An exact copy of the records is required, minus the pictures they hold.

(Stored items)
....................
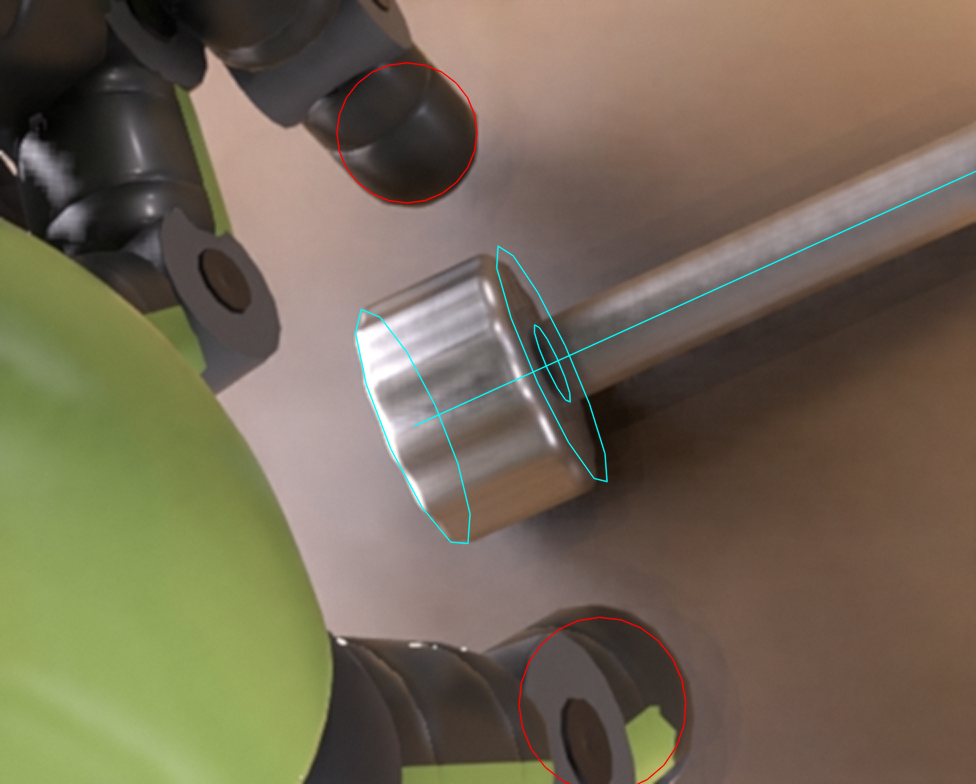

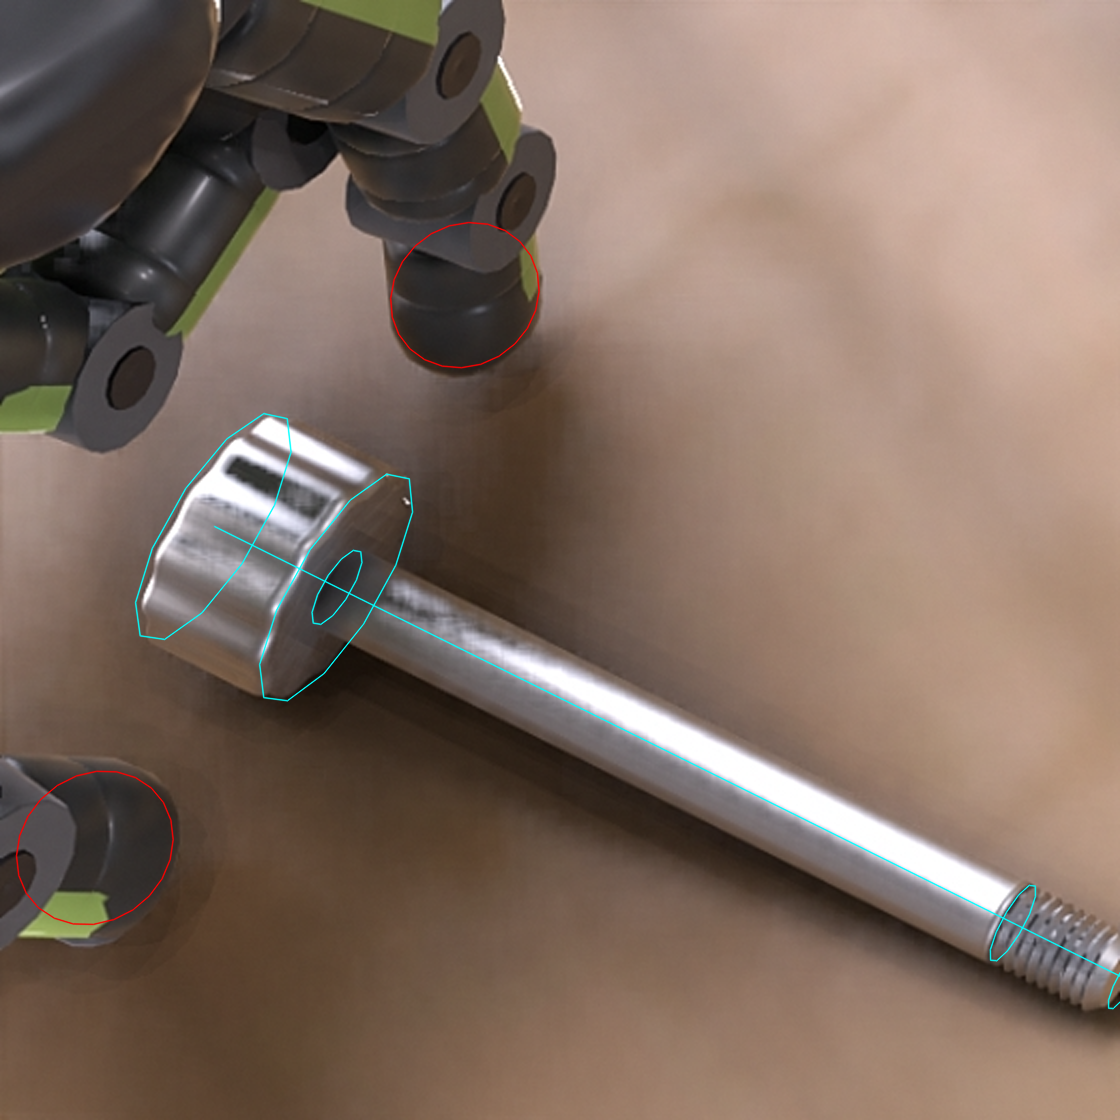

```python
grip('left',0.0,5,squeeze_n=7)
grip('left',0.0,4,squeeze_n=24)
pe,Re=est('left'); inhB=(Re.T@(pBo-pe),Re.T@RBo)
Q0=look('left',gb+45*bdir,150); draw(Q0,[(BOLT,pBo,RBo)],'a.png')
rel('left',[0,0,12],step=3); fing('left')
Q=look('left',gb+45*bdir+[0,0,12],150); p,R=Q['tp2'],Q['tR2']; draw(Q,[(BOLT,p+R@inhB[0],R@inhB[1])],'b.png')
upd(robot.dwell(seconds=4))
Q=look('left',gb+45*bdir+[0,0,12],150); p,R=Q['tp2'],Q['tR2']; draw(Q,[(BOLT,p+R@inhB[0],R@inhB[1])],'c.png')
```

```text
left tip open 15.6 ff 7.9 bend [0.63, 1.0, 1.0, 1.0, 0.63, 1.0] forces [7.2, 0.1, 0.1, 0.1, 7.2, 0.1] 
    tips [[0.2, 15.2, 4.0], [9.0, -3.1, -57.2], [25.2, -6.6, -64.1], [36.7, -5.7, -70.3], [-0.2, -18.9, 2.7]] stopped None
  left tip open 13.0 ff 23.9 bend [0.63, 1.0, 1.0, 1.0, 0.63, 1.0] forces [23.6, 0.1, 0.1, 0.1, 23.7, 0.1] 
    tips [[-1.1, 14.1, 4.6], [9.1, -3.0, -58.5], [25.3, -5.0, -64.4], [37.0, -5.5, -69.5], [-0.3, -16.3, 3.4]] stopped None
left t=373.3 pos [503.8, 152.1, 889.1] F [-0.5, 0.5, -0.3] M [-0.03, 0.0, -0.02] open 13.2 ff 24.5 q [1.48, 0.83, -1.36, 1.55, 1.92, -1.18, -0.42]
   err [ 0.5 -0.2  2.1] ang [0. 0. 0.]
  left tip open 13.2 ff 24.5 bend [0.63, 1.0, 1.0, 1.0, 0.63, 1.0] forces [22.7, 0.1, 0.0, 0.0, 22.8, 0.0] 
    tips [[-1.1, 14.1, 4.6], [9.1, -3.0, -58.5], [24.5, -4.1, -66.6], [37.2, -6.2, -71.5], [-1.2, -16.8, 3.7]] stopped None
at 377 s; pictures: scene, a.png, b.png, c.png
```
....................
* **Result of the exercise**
```python
grip('left',0.0,5,squeeze_n=7)
grip('left',0.0,4,squeeze_n=24)
pe,Re=est('left'); inhB=(Re.T@(pBo-pe),Re.T@RBo)
Q0=look('left',gb+45*bdir,150); draw(Q0,[(BOLT,pBo,RBo)],'a.png')
rel('left',[0,0,12],step=3); fing('left')
Q=look('left',gb+45*bdir+[0,0,12],150); p,R=Q['tp2'],Q['tR2']; draw(Q,[(BOLT,p+R@inhB[0],R@inhB[1])],'b.png')
upd(robot.dwell(seconds=4))
Q=look('left',gb+45*bdir+[0,0,12],150); p,R=Q['tp2'],Q['tR2']; draw(Q,[(BOLT,p+R@inhB[0],R@inhB[1])],'c.png')
```

```text
left tip open 15.6 ff 7.9 bend [0.63, 1.0, 1.0, 1.0, 0.63, 1.0] forces [7.2, 0.1, 0.1, 0.1, 7.2, 0.1] 
    tips [[0.2, 15.2, 4.0], [9.0, -3.1, -57.2], [25.2, -6.6, -64.1], [36.7, -5.7, -70.3], [-0.2, -18.9, 2.7]] stopped None
  left tip open 13.0 ff 23.9 bend [0.63, 1.0, 1.0, 1.0, 0.63, 1.0] forces [23.6, 0.1, 0.1, 0.1, 23.7, 0.1] 
    tips [[-1.1, 14.1, 4.6], [9.1, -3.0, -58.5], [25.3, -5.0, -64.4], [37.0, -5.5, -69.5], [-0.3, -16.3, 3.4]] stopped None
left t=373.3 pos [503.8, 152.1, 889.1] F [-0.5, 0.5, -0.3] M [-0.03, 0.0, -0.02] open 13.2 ff 24.5 q [1.48, 0.83, -1.36, 1.55, 1.92, -1.18, -0.42]
   err [ 0.5 -0.2  2.1] ang [0. 0. 0.]
  left tip open 13.2 ff 24.5 bend [0.63, 1.0, 1.0, 1.0, 0.63, 1.0] forces [22.7, 0.1, 0.0, 0.0, 22.8, 0.0] 
    tips [[-1.1, 14.1, 4.6], [9.1, -3.0, -58.5], [24.5, -4.1, -66.6], [37.2, -6.2, -71.5], [-1.2, -16.8, 3.7]] stopped None
at 377 s; pictures: scene, a.png, b.png, c.png
```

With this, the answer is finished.